La notion de déchet, au sens des articles 1ers des directives 75/442 et 78/319, ne doit pas s' entendre comme excluant les substances et objets susceptibles de réutilisation économique . Cette notion ne présuppose pas, dans le chef du détenteur qui se défait d' une substance ou d' un objet, l' intention d' exclure toute réutilisation économique de cette substance ou de cet objet par d' autres personnes .

Parties


Dans les affaires jointes C-206/88 et C-207/88,

ayant pour objet des demandes adressées à la Cour, en application de l' article 177 du traité CEE, par la Pretura di Asti ( Italie ), dans les procédures pénales pendantes devant cette juridiction contre

G . Vessoso, domicilié à Asti, et

G . Zanetti, domicilié à Asti,

et tendant à obtenir des décisions à titre préjudiciel sur l' interprétation de l' article 1er de la directive 75/442/CEE du Conseil, du 15 juillet 1975, relative aux déchets ( JO L 194, p . 39 ), ainsi que de l' article 1er de la directive 78/319/CEE du Conseil, du 20 mars 1978, relative aux déchets toxiques et dangereux ( JO L 84, p . 43 ),

LA COUR ( première chambre ),

composée de Sir Gordon Slynn, président de chambre, MM . R . Joliet et G . C . Rodríguez Iglesias, juges,

avocat général : M . F . G . Jacobs

greffier : M . H . A . Ruehl, administrateur principal

considérant les observations présentées :

- pour le gouvernement de la République italienne, par M . P . G . Ferri, avvocato dello Stato,

- pour la Commission des Communautés européennes, par M . S . Fabro, membre de son service juridique, en qualité d' agent,

vu le rapport d' audience et à la suite de la procédure orale du 21 novembre 1989,

ayant entendu l' avocat général en ses conclusions à l' audience du 13 décembre 1989,

rend le présent

Arrêt

Motifs de l'arrêt


1 Par deux ordonnances du 18 décembre 1987, parvenues à la Cour le 28 juillet suivant, la Pretura di Asti a posé, en vertu de l' article 177 du traité CEE, une question préjudicielle relative à l' interprétation de l' article 1er de la directive 75/442/CEE du Conseil, du 15 juillet 1975, relative aux déchets ( JO L 194, p . 39 ), ainsi que de l' article 1er de la directive 78/319/CEE du Conseil, du 20 mars 1978, relative aux déchets toxiques et dangereux ( JO L 84, p . 43 ).

2 Cette question a été soulevée dans le cadre de deux procédures pénales intentées contre des exploitants d' entreprises de transport prévenus d' avoir transporté des substances pour le compte d' autrui sans avoir obtenu d' autorisation préalable et d' avoir ainsi contrevenu au décret n° 915 du président de la République italienne, du 10 septembre 1982 ( GURI n° 343 du 15.12.1982, p . 9071 ), ci-après "décret présidentiel ". Ce décret, qui a été pris pour transposer en droit interne les deux directives précitées, prévoit des sanctions pénales à l' encontre des personnes qui procèdent à l' élimination, y compris le transport, de déchets pour le compte d' autrui sans avoir obtenu l' autorisation de la région italienne compétente .
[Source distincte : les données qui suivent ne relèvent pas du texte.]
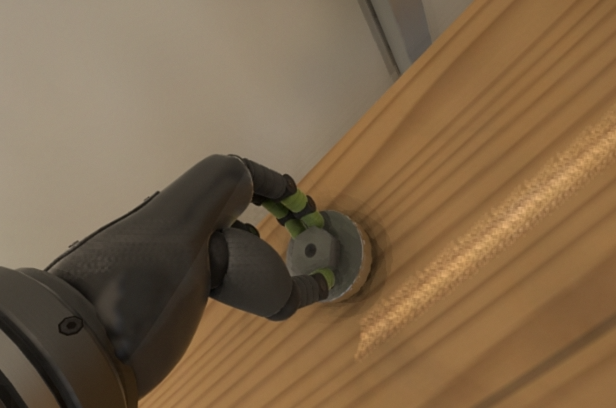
3 Pour leur défense, les prévenus ont soutenu que les substances qu' ils avaient transportées ne constituaient pas des déchets au sens du décret présidentiel, qui définit, à son article 2, la notion de déchet comme visant "toute substance ou tout objet provenant d' activités humaines ou de cycles naturels, abandonné ou destiné à l' abandon ". En l' espèce, les substances transportées auraient été susceptibles de réutilisation économique et n' auraient donc pas été abandonnées ou destinées à l' abandon . L' activité qui est à l' origine des poursuites ne relevant pas du champ d' application du décret présidentiel, les sanctions pénales prévues par celui-ci ne seraient pas applicables .
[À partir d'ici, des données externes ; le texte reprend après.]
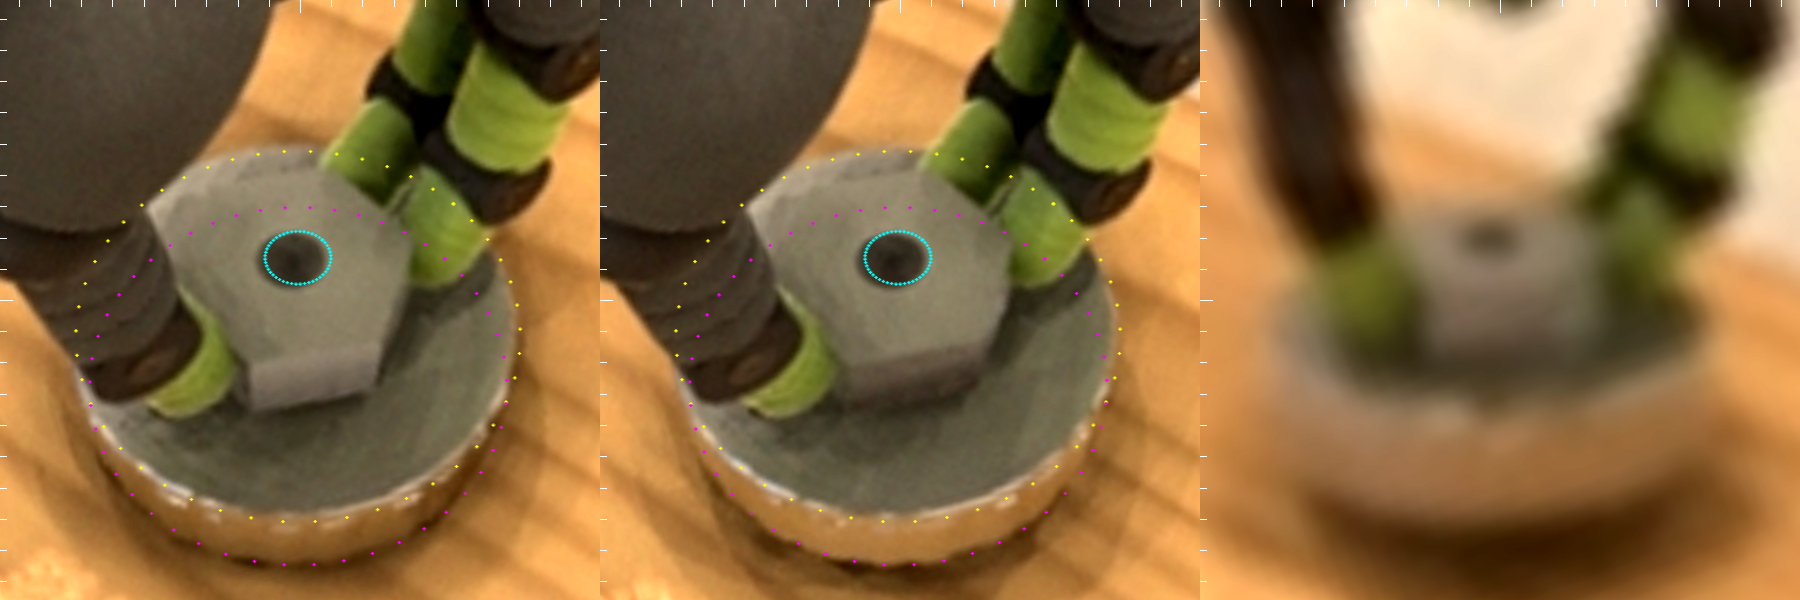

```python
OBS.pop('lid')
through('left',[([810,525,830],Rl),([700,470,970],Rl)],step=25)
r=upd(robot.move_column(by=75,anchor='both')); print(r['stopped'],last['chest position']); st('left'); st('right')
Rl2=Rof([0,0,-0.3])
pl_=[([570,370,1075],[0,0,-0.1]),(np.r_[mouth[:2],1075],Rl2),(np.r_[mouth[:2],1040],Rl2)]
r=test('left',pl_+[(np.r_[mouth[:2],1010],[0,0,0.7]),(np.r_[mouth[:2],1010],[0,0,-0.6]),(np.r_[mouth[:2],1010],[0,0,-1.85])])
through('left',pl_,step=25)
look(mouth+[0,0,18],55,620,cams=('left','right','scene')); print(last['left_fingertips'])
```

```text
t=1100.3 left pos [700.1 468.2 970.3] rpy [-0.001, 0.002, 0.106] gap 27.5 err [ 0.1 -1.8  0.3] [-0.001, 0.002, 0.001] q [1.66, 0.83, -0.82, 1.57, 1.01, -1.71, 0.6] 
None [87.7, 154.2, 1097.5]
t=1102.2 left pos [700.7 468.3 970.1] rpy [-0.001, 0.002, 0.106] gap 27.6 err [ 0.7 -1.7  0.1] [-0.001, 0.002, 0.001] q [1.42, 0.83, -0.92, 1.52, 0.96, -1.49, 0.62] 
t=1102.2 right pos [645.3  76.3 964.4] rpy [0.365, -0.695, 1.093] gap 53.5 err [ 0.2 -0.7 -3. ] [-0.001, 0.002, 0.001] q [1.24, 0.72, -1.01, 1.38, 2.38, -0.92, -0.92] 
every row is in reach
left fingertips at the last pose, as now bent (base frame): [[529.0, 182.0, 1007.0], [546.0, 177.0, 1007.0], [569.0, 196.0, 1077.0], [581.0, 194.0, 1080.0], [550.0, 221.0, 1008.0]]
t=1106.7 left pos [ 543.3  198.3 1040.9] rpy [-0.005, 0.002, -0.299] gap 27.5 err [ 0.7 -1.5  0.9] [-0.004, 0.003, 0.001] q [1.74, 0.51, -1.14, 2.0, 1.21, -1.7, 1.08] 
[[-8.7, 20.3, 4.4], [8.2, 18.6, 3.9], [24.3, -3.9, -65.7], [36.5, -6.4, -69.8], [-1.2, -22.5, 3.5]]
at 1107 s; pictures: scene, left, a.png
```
4 La Pretura a considéré que, comme le décret présidentiel avait pour objet de transposer les deux directives précitées en droit interne, elle se devait d' interpréter la définition donnée à l' article 2 du décret présidentiel dans un sens conforme aux articles 1er des deux directives, aux termes desquels il y a lieu d' entendre par déchet "toute substance ou tout objet dont le détenteur se défait ou a l' obligation de se défaire en vertu des dispositions nationales en vigueur ".
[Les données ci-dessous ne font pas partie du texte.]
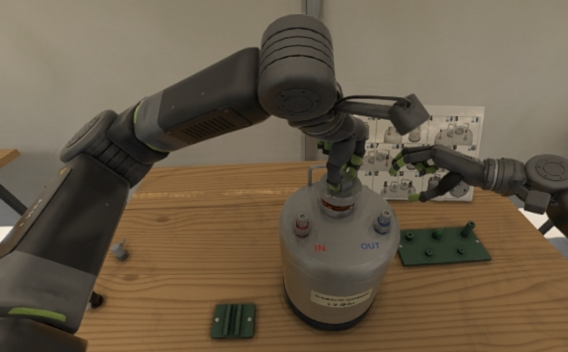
5 La Pretura di Asti a dès lors sursis à statuer dans les deux procédures et a posé à la Cour, à titre préjudiciel, la question de savoir si

"l' article 1er de la directive du Conseil, du 15 juillet 1975, relative aux déchets ( n° 75/442 ), et l' article 1er de la directive du Conseil, du 20 mars 1978, relative aux déchets toxiques et dangereux ( n° 78/319 ), doivent être entendus en ce sens que la notion juridique de déchet doit englober également les choses dont le détenteur se défait, susceptibles néanmoins de réutilisation économique, et s' ils doivent être entendus en ce sens que la notion de déchet postule une constatation, de l' existence de l' 'animus dereliquendi' chez le détenteur de la substance ou de l' objet ".

6 Pour un exposé plus complet des faits des affaires au principal, de la réglementation applicable, ainsi que des observations écrites déposées devant la Cour, il est renvoyé au rapport d' audience . Ces éléments du dossier ne sont repris ci-dessous que dans la mesure nécessaire au raisonnement de la Cour .

7 Par la première partie de la question, la Pretura di Asti demande si la notion de déchet, au sens des articles 1er des directives 75/442 et 78/319 du Conseil, doit s' entendre comme excluant les substances et objets susceptibles de réutilisation économique .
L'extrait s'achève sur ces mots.